An interesting discussion about recently confirmed cold fusion is going on over at Slashdot. Here's a real gem that puts some nuke fears into perspective. I never really thought about what quality nukes a terrorist might actually get their hands on.
Modern nuclear weapons are around 1 MT, usually a bit less, as that's the optimal size for a weapon you can target accurately. The larger nukes of old were designed to crack silos with a near miss, were extremely expensive for their mission, and were taken out of service long ago. If a terrorist gets a nuclear weapon, it's either going to be a sub-MT military weapon, or a quite a bit smaller "home made" fission only device (modern nukes are pretty sophisticated fusion-pumped-fission devices).Let's do the math [nuclearweaponarchive.org]. A 1 MT nuke detonated at optimal blast height will knock down residential structures at a radius of 10 km, more solid buildings at 7 km, and at 5 km knock down reinfored buildings and kill people outright from the blast (and all other effects, such as high doses of radiation, have smaller radii). A surface blast would have a far smaller effect. The only real point of a surface blast is to generate radioactive fallout (an air blast generates surprisingly little, though it would still hinder clean-up and rebuilding).
So yes, in theory, a terrorist with a high-quality military nuke (let's imagine a few were sold out of the old USSR armory, and somehow still worked today (the tritium would have to be replaced, which is quite technical, but lets imagine a scientist came with the bomb)) could sit a couple of kilometers off the coast and destroy some structures along the coast. Good for psycological impact, but not much else, and insanely expensive to carry out. A 50 kt fission bomb, a far more likely scenario for a terrorist, would have less than 40% of the blast radius of the high quality military bomb, and would probably need to be within 1 km to be effective.

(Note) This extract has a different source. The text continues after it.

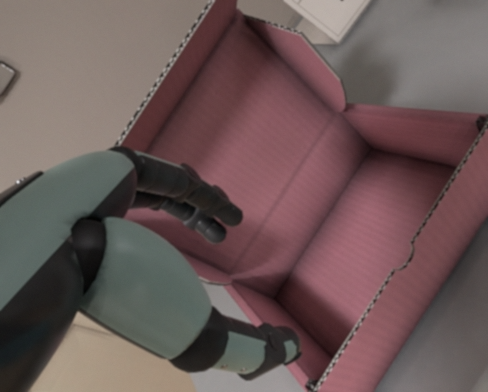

A surface blast over *land* is what a terrorist wants, because the radioactive fallout would cause a world of hurt. You'd get very little of that even 1 km off the coast, and even a ship at a dock would produce far less fallout than a bomb 1 km inland. It's *definitely* worth checking for nukes at ports of entry: the threat just goes down very fast as the bomb moves away from land.
The Nuclear Weapon Archive is extrarodinarily cool.